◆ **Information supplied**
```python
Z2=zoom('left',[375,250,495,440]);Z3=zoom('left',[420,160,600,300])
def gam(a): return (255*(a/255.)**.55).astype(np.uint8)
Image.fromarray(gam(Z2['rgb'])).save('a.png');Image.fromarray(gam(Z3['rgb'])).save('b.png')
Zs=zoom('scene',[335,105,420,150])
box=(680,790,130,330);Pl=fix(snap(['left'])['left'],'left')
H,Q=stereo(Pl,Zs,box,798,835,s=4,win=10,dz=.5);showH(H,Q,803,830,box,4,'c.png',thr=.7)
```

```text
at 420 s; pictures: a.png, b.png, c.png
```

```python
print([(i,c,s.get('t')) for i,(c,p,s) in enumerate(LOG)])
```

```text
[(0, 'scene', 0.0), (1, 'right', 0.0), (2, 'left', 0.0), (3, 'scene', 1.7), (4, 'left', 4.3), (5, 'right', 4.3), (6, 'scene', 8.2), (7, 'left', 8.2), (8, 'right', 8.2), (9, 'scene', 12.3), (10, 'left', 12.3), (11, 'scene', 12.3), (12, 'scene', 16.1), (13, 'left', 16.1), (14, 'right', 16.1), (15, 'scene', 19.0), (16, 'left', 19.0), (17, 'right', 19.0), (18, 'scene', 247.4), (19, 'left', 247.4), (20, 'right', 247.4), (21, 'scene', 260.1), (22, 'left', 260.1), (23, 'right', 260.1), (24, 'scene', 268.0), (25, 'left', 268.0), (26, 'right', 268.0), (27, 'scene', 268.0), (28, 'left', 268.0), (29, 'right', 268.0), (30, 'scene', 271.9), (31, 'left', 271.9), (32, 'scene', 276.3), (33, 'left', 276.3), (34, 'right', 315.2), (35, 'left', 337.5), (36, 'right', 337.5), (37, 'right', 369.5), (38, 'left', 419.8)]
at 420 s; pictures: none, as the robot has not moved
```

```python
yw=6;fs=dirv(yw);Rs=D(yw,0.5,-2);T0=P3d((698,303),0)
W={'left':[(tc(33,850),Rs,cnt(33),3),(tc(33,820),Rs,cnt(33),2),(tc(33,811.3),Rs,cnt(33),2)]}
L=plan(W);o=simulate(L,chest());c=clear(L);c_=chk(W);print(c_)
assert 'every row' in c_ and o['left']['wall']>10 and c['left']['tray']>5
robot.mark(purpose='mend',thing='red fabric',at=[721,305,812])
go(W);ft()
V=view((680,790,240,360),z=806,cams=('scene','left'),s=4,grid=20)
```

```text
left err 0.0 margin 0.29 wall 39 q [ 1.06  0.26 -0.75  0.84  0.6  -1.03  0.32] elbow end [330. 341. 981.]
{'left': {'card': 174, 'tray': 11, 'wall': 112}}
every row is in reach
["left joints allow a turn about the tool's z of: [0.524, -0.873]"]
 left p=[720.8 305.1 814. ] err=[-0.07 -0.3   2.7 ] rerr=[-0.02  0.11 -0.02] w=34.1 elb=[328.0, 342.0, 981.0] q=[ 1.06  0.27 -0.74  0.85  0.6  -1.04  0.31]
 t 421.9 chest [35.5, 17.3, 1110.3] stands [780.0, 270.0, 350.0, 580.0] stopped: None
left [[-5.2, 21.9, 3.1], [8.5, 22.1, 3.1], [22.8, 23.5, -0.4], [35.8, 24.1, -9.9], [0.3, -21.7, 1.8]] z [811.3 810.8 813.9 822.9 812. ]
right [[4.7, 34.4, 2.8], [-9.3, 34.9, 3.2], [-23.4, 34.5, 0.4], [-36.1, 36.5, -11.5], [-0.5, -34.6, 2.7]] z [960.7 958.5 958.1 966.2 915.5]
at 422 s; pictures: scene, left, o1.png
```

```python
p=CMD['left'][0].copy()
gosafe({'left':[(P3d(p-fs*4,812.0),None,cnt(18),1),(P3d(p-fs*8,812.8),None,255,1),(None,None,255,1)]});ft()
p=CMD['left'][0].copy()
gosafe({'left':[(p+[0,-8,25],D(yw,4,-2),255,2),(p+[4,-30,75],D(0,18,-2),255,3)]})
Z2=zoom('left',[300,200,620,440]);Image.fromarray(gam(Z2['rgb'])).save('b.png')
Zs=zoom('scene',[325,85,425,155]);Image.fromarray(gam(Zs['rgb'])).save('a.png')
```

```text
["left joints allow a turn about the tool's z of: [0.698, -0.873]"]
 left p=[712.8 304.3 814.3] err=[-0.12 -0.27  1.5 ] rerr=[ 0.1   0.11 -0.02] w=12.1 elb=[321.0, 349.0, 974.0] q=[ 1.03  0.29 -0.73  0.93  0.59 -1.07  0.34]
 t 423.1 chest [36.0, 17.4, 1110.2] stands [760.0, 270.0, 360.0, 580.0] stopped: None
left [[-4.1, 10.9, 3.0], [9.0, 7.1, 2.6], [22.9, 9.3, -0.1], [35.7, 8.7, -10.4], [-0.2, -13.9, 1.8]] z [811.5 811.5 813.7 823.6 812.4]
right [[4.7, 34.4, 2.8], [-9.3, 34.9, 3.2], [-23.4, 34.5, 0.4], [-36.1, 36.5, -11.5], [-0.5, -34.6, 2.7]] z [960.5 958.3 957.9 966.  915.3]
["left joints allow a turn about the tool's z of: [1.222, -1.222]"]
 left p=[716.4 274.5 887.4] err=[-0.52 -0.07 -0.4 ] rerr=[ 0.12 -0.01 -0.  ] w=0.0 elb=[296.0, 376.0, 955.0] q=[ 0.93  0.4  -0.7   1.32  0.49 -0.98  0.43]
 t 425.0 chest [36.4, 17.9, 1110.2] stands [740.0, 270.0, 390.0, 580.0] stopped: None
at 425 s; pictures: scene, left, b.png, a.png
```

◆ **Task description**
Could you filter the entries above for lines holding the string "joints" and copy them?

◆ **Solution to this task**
["left joints allow a turn about the tool's z of: [0.524, -0.873]"]
["left joints allow a turn about the tool's z of: [0.698, -0.873]"]
["left joints allow a turn about the tool's z of: [1.222, -1.222]"]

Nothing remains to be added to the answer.